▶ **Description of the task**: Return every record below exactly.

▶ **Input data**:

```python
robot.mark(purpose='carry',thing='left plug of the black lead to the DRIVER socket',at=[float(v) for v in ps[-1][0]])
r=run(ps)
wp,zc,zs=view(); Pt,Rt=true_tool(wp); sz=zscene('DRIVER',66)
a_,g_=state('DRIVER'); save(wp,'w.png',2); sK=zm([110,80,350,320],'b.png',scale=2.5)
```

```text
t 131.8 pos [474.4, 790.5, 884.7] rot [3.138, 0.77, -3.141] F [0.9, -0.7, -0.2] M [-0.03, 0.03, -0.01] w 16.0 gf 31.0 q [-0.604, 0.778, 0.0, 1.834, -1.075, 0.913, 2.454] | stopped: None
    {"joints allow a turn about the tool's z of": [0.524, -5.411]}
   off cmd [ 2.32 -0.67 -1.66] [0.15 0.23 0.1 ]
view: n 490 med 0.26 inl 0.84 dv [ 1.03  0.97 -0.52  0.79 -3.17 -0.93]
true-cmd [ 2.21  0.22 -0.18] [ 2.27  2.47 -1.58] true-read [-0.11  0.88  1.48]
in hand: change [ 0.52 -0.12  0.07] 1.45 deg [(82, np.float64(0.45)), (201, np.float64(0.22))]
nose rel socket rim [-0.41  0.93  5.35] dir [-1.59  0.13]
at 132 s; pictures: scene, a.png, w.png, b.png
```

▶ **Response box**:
```python
robot.mark(purpose='carry',thing='left plug of the black lead to the DRIVER socket',at=[float(v) for v in ps[-1][0]])
r=run(ps)
wp,zc,zs=view(); Pt,Rt=true_tool(wp); sz=zscene('DRIVER',66)
a_,g_=state('DRIVER'); save(wp,'w.png',2); sK=zm([110,80,350,320],'b.png',scale=2.5)
```

```text
t 131.8 pos [474.4, 790.5, 884.7] rot [3.138, 0.77, -3.141] F [0.9, -0.7, -0.2] M [-0.03, 0.03, -0.01] w 16.0 gf 31.0 q [-0.604, 0.778, 0.0, 1.834, -1.075, 0.913, 2.454] | stopped: None
    {"joints allow a turn about the tool's z of": [0.524, -5.411]}
   off cmd [ 2.32 -0.67 -1.66] [0.15 0.23 0.1 ]
view: n 490 med 0.26 inl 0.84 dv [ 1.03  0.97 -0.52  0.79 -3.17 -0.93]
true-cmd [ 2.21  0.22 -0.18] [ 2.27  2.47 -1.58] true-read [-0.11  0.88  1.48]
in hand: change [ 0.52 -0.12  0.07] 1.45 deg [(82, np.float64(0.45)), (201, np.float64(0.22))]
nose rel socket rim [-0.41  0.93  5.35] dir [-1.59  0.13]
at 132 s; pictures: scene, a.png, w.png, b.png
```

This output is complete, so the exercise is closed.